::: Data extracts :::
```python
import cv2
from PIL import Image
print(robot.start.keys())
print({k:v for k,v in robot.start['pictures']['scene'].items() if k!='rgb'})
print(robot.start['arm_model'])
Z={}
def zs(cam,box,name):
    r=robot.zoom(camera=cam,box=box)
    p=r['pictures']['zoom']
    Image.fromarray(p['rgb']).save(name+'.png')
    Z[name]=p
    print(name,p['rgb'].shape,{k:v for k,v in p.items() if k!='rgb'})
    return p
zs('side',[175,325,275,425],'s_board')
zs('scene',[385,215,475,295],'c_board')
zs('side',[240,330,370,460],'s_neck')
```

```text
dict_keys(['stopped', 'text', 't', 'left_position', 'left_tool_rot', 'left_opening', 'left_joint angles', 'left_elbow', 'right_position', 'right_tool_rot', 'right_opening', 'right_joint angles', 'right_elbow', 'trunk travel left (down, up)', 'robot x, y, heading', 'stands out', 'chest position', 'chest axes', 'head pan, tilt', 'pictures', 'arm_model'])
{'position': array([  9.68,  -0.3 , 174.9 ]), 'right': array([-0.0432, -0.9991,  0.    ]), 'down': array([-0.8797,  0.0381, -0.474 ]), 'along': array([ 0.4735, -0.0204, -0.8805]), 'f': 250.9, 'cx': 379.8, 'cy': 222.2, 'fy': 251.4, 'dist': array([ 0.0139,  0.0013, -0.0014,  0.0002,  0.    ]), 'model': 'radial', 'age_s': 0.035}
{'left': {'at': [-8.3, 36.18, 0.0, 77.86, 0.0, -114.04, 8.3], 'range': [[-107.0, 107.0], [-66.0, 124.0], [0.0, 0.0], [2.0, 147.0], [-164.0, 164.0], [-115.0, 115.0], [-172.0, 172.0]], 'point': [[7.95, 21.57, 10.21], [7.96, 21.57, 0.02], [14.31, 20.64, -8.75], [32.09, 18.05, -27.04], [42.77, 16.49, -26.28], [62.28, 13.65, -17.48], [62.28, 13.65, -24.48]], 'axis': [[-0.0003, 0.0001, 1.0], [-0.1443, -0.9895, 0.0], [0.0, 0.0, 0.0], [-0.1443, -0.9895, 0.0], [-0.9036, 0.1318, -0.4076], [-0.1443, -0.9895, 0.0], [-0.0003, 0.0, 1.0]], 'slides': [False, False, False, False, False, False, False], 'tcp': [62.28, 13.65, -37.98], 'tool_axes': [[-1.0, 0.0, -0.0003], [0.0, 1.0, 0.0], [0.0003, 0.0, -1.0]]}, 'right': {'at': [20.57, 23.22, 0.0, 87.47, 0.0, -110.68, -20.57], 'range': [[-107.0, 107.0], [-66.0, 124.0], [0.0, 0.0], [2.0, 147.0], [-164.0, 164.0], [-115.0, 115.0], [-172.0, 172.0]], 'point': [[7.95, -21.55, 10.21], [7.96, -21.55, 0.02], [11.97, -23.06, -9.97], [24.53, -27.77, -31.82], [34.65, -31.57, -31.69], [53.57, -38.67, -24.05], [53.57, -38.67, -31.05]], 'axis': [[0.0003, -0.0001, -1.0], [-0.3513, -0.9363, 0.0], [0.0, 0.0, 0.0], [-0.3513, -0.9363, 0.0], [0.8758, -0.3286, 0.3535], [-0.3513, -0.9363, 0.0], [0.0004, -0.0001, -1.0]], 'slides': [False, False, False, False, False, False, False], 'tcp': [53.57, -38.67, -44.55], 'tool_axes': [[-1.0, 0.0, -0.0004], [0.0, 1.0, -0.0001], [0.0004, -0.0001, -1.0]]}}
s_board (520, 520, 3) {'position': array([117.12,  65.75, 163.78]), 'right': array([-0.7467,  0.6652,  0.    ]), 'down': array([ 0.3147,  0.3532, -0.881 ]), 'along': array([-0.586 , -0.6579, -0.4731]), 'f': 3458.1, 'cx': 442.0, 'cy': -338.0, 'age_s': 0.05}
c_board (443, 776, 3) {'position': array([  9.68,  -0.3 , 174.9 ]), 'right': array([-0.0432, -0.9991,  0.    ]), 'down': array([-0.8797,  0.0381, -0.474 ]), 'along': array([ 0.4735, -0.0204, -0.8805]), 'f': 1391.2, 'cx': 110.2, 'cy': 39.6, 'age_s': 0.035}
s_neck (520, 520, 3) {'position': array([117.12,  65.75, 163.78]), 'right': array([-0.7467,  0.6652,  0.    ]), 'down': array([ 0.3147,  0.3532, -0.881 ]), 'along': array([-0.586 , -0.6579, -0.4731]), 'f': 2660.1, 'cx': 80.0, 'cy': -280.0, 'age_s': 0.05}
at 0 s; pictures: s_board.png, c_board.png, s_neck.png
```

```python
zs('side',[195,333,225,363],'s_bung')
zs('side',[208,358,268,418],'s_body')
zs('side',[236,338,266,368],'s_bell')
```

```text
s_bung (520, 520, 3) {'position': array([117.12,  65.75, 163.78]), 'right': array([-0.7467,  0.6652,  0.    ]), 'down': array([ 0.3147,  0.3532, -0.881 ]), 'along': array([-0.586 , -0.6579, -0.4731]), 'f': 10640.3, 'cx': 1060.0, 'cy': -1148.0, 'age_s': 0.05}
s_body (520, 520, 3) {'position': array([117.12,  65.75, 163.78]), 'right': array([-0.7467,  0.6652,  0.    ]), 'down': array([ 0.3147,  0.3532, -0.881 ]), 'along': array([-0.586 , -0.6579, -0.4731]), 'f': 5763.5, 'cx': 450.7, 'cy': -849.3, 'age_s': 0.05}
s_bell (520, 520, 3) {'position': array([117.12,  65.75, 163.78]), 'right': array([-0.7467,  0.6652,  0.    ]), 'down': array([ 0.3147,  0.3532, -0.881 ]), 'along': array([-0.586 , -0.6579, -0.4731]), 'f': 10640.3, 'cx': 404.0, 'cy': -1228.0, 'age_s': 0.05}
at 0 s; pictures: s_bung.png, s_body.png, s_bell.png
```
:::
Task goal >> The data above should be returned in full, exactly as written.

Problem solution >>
```python
import cv2
from PIL import Image
print(robot.start.keys())
print({k:v for k,v in robot.start['pictures']['scene'].items() if k!='rgb'})
print(robot.start['arm_model'])
Z={}
def zs(cam,box,name):
    r=robot.zoom(camera=cam,box=box)
    p=r['pictures']['zoom']
    Image.fromarray(p['rgb']).save(name+'.png')
    Z[name]=p
    print(name,p['rgb'].shape,{k:v for k,v in p.items() if k!='rgb'})
    return p
zs('side',[175,325,275,425],'s_board')
zs('scene',[385,215,475,295],'c_board')
zs('side',[240,330,370,460],'s_neck')
```

```text
dict_keys(['stopped', 'text', 't', 'left_position', 'left_tool_rot', 'left_opening', 'left_joint angles', 'left_elbow', 'right_position', 'right_tool_rot', 'right_opening', 'right_joint angles', 'right_elbow', 'trunk travel left (down, up)', 'robot x, y, heading', 'stands out', 'chest position', 'chest axes', 'head pan, tilt', 'pictures', 'arm_model'])
{'position': array([  9.68,  -0.3 , 174.9 ]), 'right': array([-0.0432, -0.9991,  0.    ]), 'down': array([-0.8797,  0.0381, -0.474 ]), 'along': array([ 0.4735, -0.0204, -0.8805]), 'f': 250.9, 'cx': 379.8, 'cy': 222.2, 'fy': 251.4, 'dist': array([ 0.0139,  0.0013, -0.0014,  0.0002,  0.    ]), 'model': 'radial', 'age_s': 0.035}
{'left': {'at': [-8.3, 36.18, 0.0, 77.86, 0.0, -114.04, 8.3], 'range': [[-107.0, 107.0], [-66.0, 124.0], [0.0, 0.0], [2.0, 147.0], [-164.0, 164.0], [-115.0, 115.0], [-172.0, 172.0]], 'point': [[7.95, 21.57, 10.21], [7.96, 21.57, 0.02], [14.31, 20.64, -8.75], [32.09, 18.05, -27.04], [42.77, 16.49, -26.28], [62.28, 13.65, -17.48], [62.28, 13.65, -24.48]], 'axis': [[-0.0003, 0.0001, 1.0], [-0.1443, -0.9895, 0.0], [0.0, 0.0, 0.0], [-0.1443, -0.9895, 0.0], [-0.9036, 0.1318, -0.4076], [-0.1443, -0.9895, 0.0], [-0.0003, 0.0, 1.0]], 'slides': [False, False, False, False, False, False, False], 'tcp': [62.28, 13.65, -37.98], 'tool_axes': [[-1.0, 0.0, -0.0003], [0.0, 1.0, 0.0], [0.0003, 0.0, -1.0]]}, 'right': {'at': [20.57, 23.22, 0.0, 87.47, 0.0, -110.68, -20.57], 'range': [[-107.0, 107.0], [-66.0, 124.0], [0.0, 0.0], [2.0, 147.0], [-164.0, 164.0], [-115.0, 115.0], [-172.0, 172.0]], 'point': [[7.95, -21.55, 10.21], [7.96, -21.55, 0.02], [11.97, -23.06, -9.97], [24.53, -27.77, -31.82], [34.65, -31.57, -31.69], [53.57, -38.67, -24.05], [53.57, -38.67, -31.05]], 'axis': [[0.0003, -0.0001, -1.0], [-0.3513, -0.9363, 0.0], [0.0, 0.0, 0.0], [-0.3513, -0.9363, 0.0], [0.8758, -0.3286, 0.3535], [-0.3513, -0.9363, 0.0], [0.0004, -0.0001, -1.0]], 'slides': [False, False, False, False, False, False, False], 'tcp': [53.57, -38.67, -44.55], 'tool_axes': [[-1.0, 0.0, -0.0004], [0.0, 1.0, -0.0001], [0.0004, -0.0001, -1.0]]}}
s_board (520, 520, 3) {'position': array([117.12,  65.75, 163.78]), 'right': array([-0.7467,  0.6652,  0.    ]), 'down': array([ 0.3147,  0.3532, -0.881 ]), 'along': array([-0.586 , -0.6579, -0.4731]), 'f': 3458.1, 'cx': 442.0, 'cy': -338.0, 'age_s': 0.05}
c_board (443, 776, 3) {'position': array([  9.68,  -0.3 , 174.9 ]), 'right': array([-0.0432, -0.9991,  0.    ]), 'down': array([-0.8797,  0.0381, -0.474 ]), 'along': array([ 0.4735, -0.0204, -0.8805]), 'f': 1391.2, 'cx': 110.2, 'cy': 39.6, 'age_s': 0.035}
s_neck (520, 520, 3) {'position': array([117.12,  65.75, 163.78]), 'right': array([-0.7467,  0.6652,  0.    ]), 'down': array([ 0.3147,  0.3532, -0.881 ]), 'along': array([-0.586 , -0.6579, -0.4731]), 'f': 2660.1, 'cx': 80.0, 'cy': -280.0, 'age_s': 0.05}
at 0 s; pictures: s_board.png, c_board.png, s_neck.png
```

```python
zs('side',[195,333,225,363],'s_bung')
zs('side',[208,358,268,418],'s_body')
zs('side',[236,338,266,368],'s_bell')
```

```text
s_bung (520, 520, 3) {'position': array([117.12,  65.75, 163.78]), 'right': array([-0.7467,  0.6652,  0.    ]), 'down': array([ 0.3147,  0.3532, -0.881 ]), 'along': array([-0.586 , -0.6579, -0.4731]), 'f': 10640.3, 'cx': 1060.0, 'cy': -1148.0, 'age_s': 0.05}
s_body (520, 520, 3) {'position': array([117.12,  65.75, 163.78]), 'right': array([-0.7467,  0.6652,  0.    ]), 'down': array([ 0.3147,  0.3532, -0.881 ]), 'along': array([-0.586 , -0.6579, -0.4731]), 'f': 5763.5, 'cx': 450.7, 'cy': -849.3, 'age_s': 0.05}
s_bell (520, 520, 3) {'position': array([117.12,  65.75, 163.78]), 'right': array([-0.7467,  0.6652,  0.    ]), 'down': array([ 0.3147,  0.3532, -0.881 ]), 'along': array([-0.586 , -0.6579, -0.4731]), 'f': 10640.3, 'cx': 404.0, 'cy': -1228.0, 'age_s': 0.05}
at 0 s; pictures: s_bung.png, s_body.png, s_bell.png
```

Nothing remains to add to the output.